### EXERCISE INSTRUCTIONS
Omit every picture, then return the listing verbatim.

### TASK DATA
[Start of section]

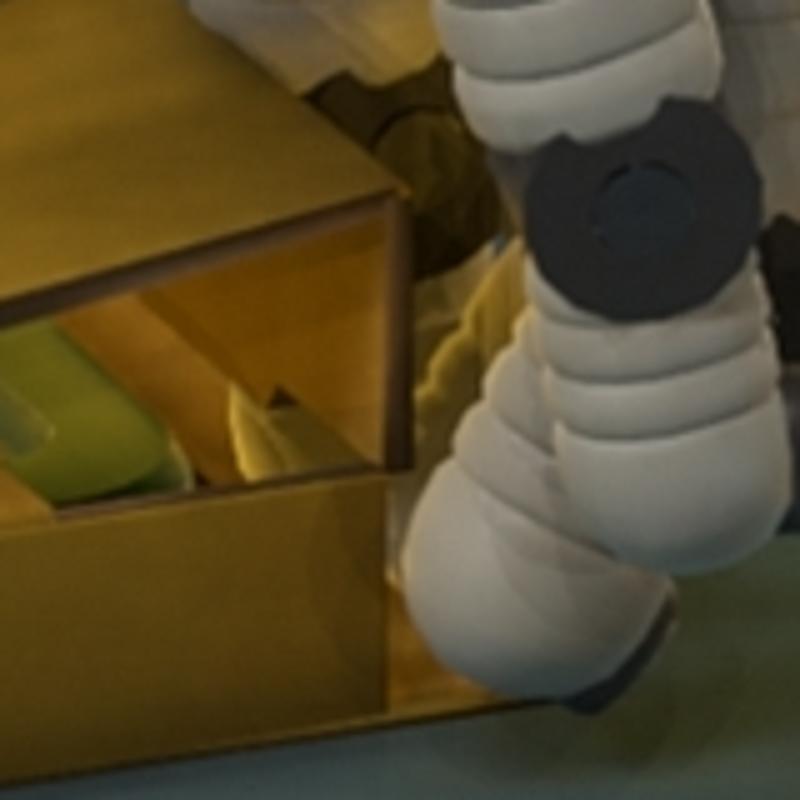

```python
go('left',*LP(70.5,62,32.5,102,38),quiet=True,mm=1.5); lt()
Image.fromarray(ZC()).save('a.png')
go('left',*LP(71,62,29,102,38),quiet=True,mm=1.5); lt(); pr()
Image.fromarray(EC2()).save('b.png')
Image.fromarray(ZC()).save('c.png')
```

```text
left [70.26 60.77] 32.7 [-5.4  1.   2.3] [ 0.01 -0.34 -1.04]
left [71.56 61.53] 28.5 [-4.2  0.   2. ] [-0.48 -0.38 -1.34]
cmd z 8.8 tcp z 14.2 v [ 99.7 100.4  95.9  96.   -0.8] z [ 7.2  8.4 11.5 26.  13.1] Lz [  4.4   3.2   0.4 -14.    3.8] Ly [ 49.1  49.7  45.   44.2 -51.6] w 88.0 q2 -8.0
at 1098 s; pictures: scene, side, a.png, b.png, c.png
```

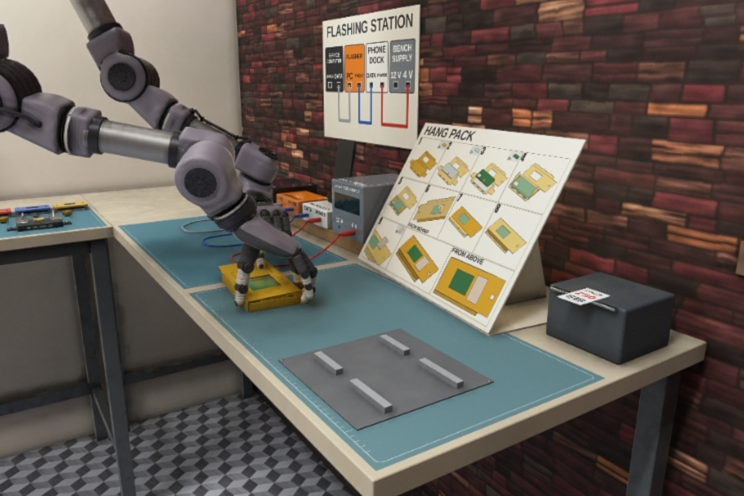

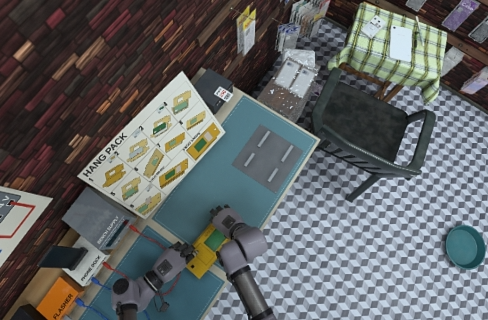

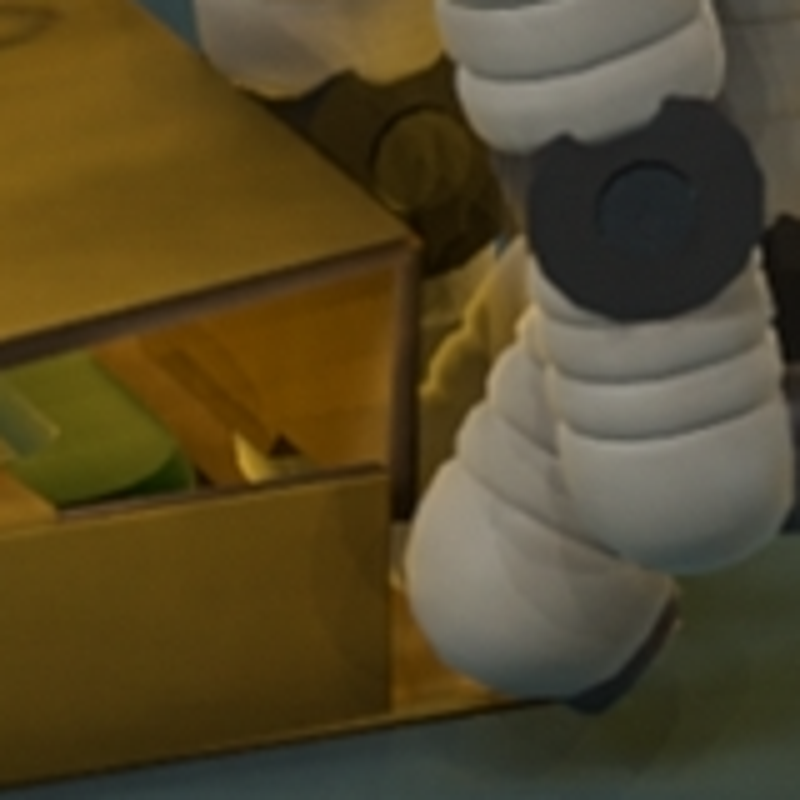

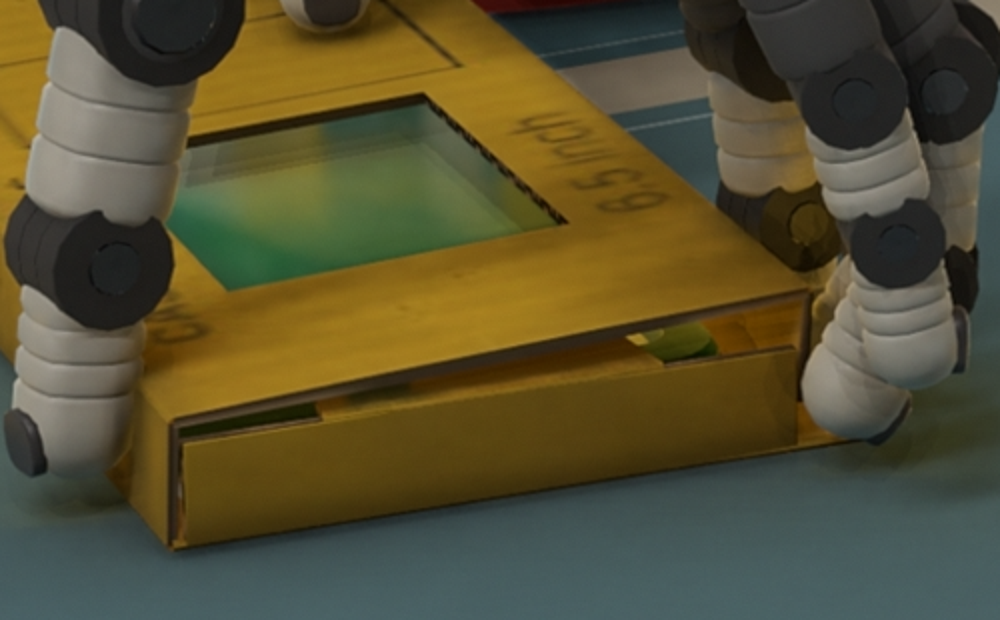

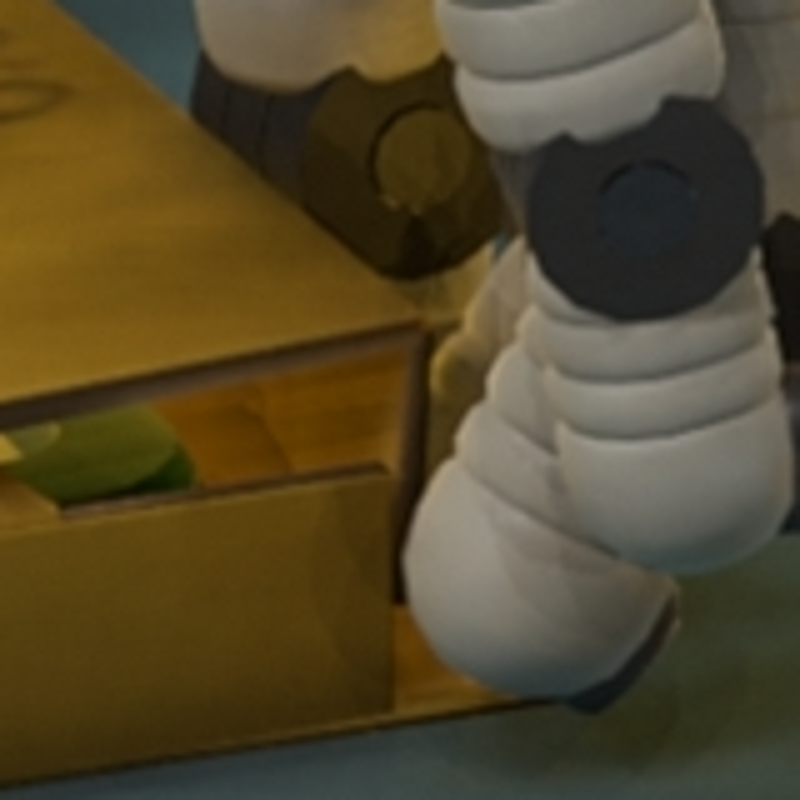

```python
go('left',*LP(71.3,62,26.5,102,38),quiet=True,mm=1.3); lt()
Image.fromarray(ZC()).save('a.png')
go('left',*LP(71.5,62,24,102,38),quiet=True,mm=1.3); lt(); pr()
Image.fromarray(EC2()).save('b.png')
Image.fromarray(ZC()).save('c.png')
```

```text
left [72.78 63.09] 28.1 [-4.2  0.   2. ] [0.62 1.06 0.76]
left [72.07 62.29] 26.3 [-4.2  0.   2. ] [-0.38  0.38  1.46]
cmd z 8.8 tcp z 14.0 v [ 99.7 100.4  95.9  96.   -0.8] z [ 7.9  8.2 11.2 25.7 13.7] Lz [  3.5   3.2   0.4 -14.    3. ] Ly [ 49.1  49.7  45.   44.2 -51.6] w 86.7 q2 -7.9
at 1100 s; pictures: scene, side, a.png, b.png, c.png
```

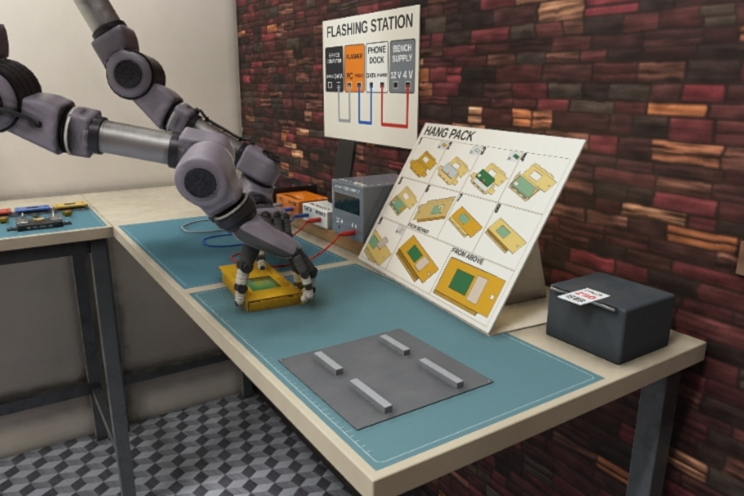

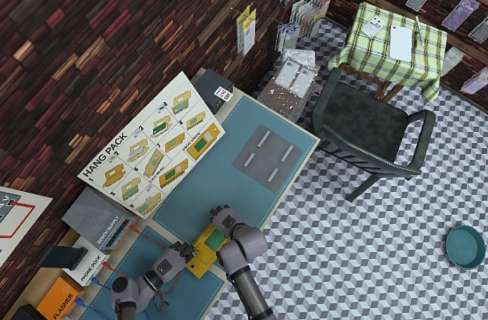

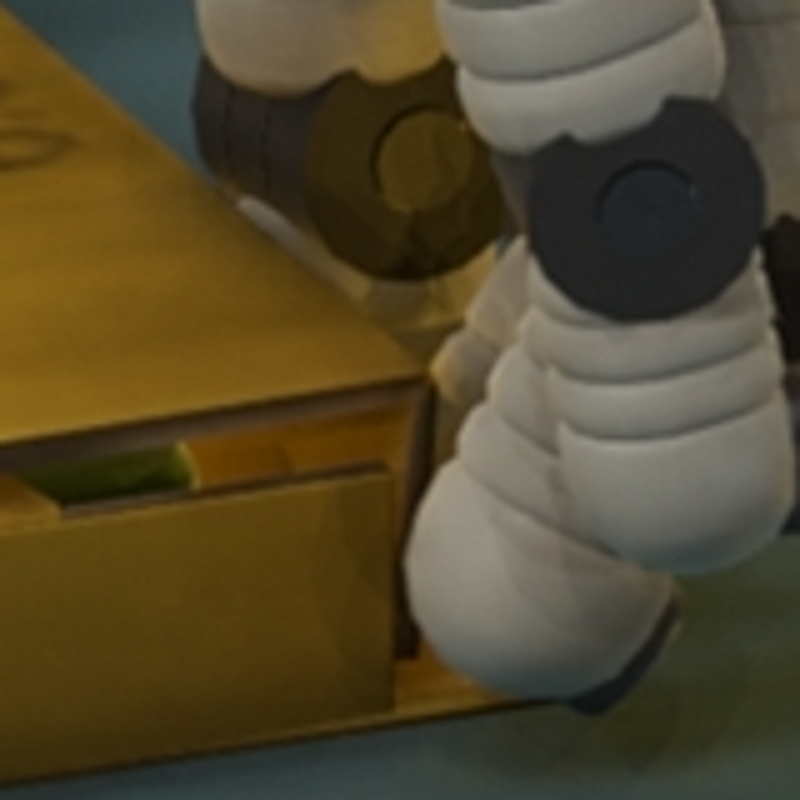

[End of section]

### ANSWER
```python
go('left',*LP(70.5,62,32.5,102,38),quiet=True,mm=1.5); lt()
Image.fromarray(ZC()).save('a.png')
go('left',*LP(71,62,29,102,38),quiet=True,mm=1.5); lt(); pr()
Image.fromarray(EC2()).save('b.png')
Image.fromarray(ZC()).save('c.png')
```

```text
left [70.26 60.77] 32.7 [-5.4  1.   2.3] [ 0.01 -0.34 -1.04]
left [71.56 61.53] 28.5 [-4.2  0.   2. ] [-0.48 -0.38 -1.34]
cmd z 8.8 tcp z 14.2 v [ 99.7 100.4  95.9  96.   -0.8] z [ 7.2  8.4 11.5 26.  13.1] Lz [  4.4   3.2   0.4 -14.    3.8] Ly [ 49.1  49.7  45.   44.2 -51.6] w 88.0 q2 -8.0
at 1098 s; pictures: scene, side, a.png, b.png, c.png
```






```python
go('left',*LP(71.3,62,26.5,102,38),quiet=True,mm=1.3); lt()
Image.fromarray(ZC()).save('a.png')
go('left',*LP(71.5,62,24,102,38),quiet=True,mm=1.3); lt(); pr()
Image.fromarray(EC2()).save('b.png')
Image.fromarray(ZC()).save('c.png')
```

```text
left [72.78 63.09] 28.1 [-4.2  0.   2. ] [0.62 1.06 0.76]
left [72.07 62.29] 26.3 [-4.2  0.   2. ] [-0.38  0.38  1.46]
cmd z 8.8 tcp z 14.0 v [ 99.7 100.4  95.9  96.   -0.8] z [ 7.9  8.2 11.2 25.7 13.7] Lz [  3.5   3.2   0.4 -14.    3. ] Ly [ 49.1  49.7  45.   44.2 -51.6] w 86.7 q2 -7.9
at 1100 s; pictures: scene, side, a.png, b.png, c.png
```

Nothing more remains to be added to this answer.